Заметим, что Карл Шмитт в работе «Порядок большого пространства в правах народов и запрет на интервенцию пространственно чуждых сил» утверждал, что создание такого рода добровольных альянсов политических «друзей» для защиты от внешних политических «врагов» может стать регулятором локальных конфликтов, и основой для гармоничного сосуществования «больших пространств». Такие разные по форме процессы, как объединение Европы и «боливарианские» проекты новых южноамериканских режимов, подтверждают правоту немецкого юриста.

Очевидно, что в эпоху транснационализации экономик, и появления новых глобальных вызовов (международный терроризм, распространение ядерного оружия, экологические проблемы и т.д.) существование небольших государств-наций классического образца теряет смысл. В условиях глобализации принцип взаимного невмешательства «больших пространств» в дела друг друга, в сочетании с приоритетом международного права над амбициями «последних империй» призван стать гарантией устойчивого многополярного мира.

На постсоветском «большом пространстве» коллективное отстаивание независимости может стать достойным ответом «пространственно чуждым силам», стремящимся ввести режим внешнего управления (ярким проявлением подобного вмешательства могут служить «цветные революции» в Грузии, на Украине и в Киргизии).

Вполне логично, что важнейшей частью нового, после-мюнхенского внешнеполитического курса России станет возвращение утраченных позиций в распавшейся советской империи. Требуется выработать четкий алгоритм действий по отношению к государствам, занимающим откровенно антироссийскую позицию. Речь, безусловно, идет не о силовом устранении «оранжевых» режимов. Как писал неоднократно упоминавшийся здесь Талейран, «штыки годятся для всего, но сидеть на них нельзя». Напротив, на наш взгляд, Россия могла бы выступить в роли катализатора демократических процессов в этих странах: поддерживая свободу выражения политических сил, оппонирующих «оранжистам», развивая на пространстве СНГ институты гражданского общества, создавая евразийскую сеть неправительственных организаций и фондов.

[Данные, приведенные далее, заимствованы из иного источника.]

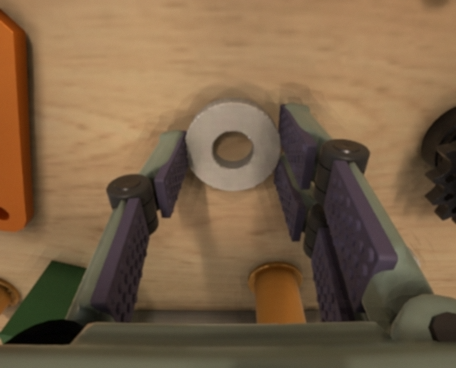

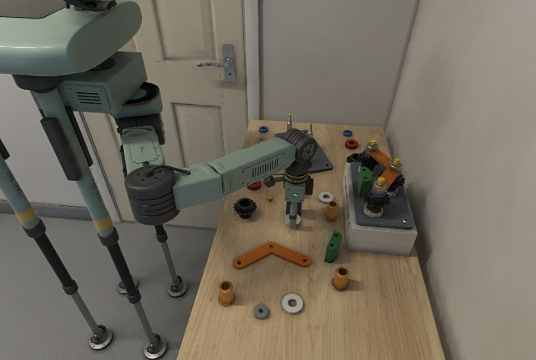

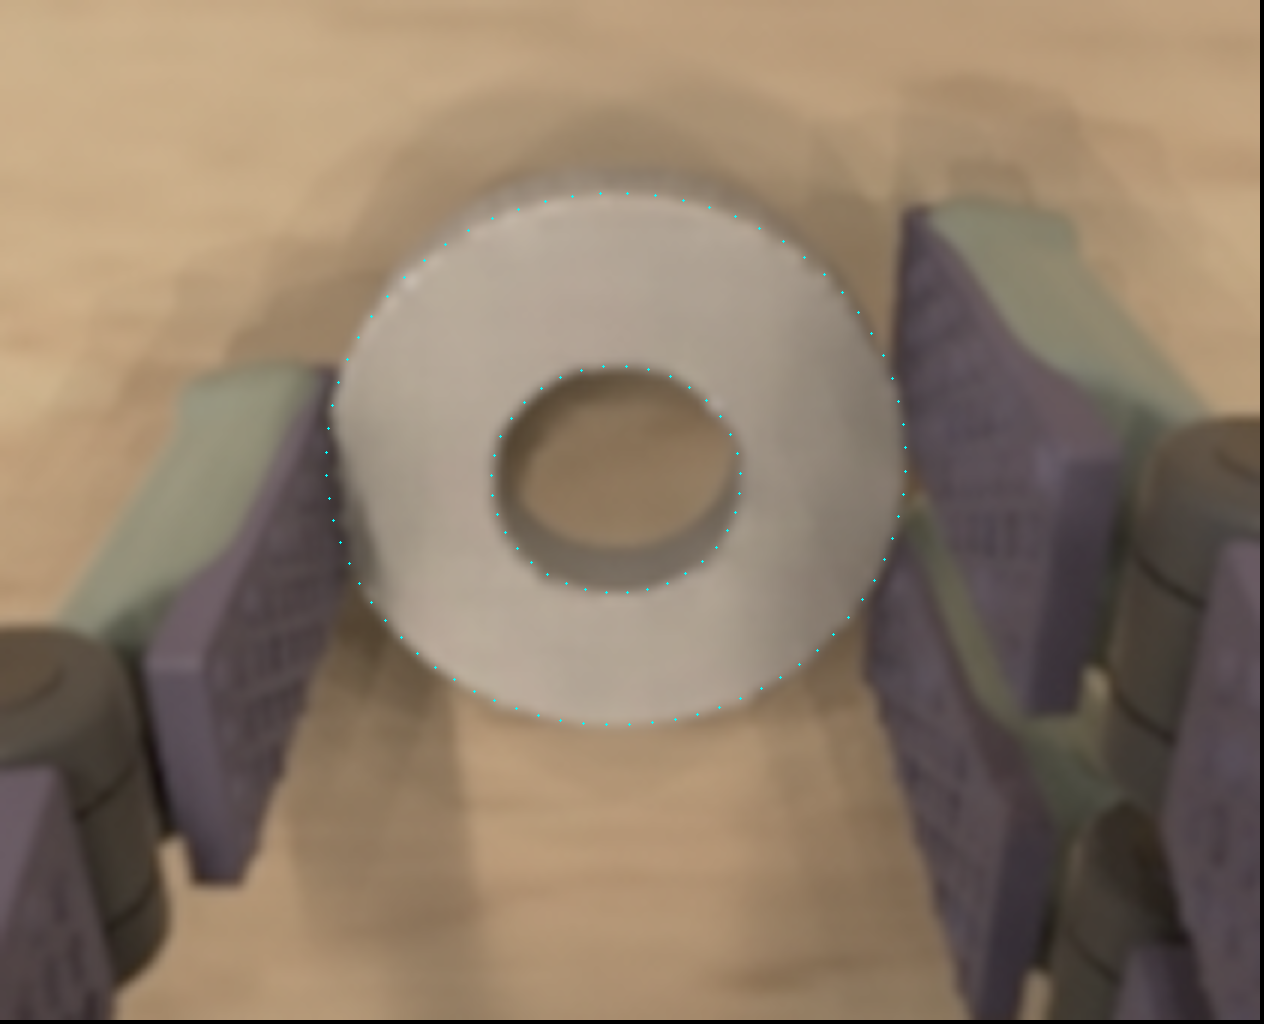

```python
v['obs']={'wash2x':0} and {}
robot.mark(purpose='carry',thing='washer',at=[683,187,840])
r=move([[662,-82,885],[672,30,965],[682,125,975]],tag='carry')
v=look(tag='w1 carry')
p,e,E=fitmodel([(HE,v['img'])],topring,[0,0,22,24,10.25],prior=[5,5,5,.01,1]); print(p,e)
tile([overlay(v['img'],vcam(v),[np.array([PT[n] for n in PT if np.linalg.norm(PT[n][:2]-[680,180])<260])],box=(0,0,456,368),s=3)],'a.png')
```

  1. Выступление В.В. Путина на Мюнхенской конференции по вопросам политики безопасности, 10.02.2007 г.
  2. Н. фон Крейтор, “НАТО и геополитика американского жизненного пространства” (www.zvezda.ru/2000/05/26/kreitor.shtml).
  3. «Политическое», согласно теории Шмитта, - независимое социальное начало, существующее наряду с экономикой, правом, этикой. См. К. Шмитт Понятие политического // Вопросы социологии. - М., 1992.
  4. В. Путин, «Через партнерство России и ЕС – к строительству единой Европы, к новым возможностям для всех европейцев», 23.11.2006 (http://kremlin.ru/appears/2006/11/23/0740_type63382_114329.shtml).
  5. В терминологии Шмитта, «большое пространство» (Grossraum) - совокупность географических регионов, в рамках которых многообразие политического самопроявления конкретных народов и государств, входящих в состав этого региона, может обрести гармоничное и непротиворечивое обобщение, выраженное в "большом геополитическом союзе".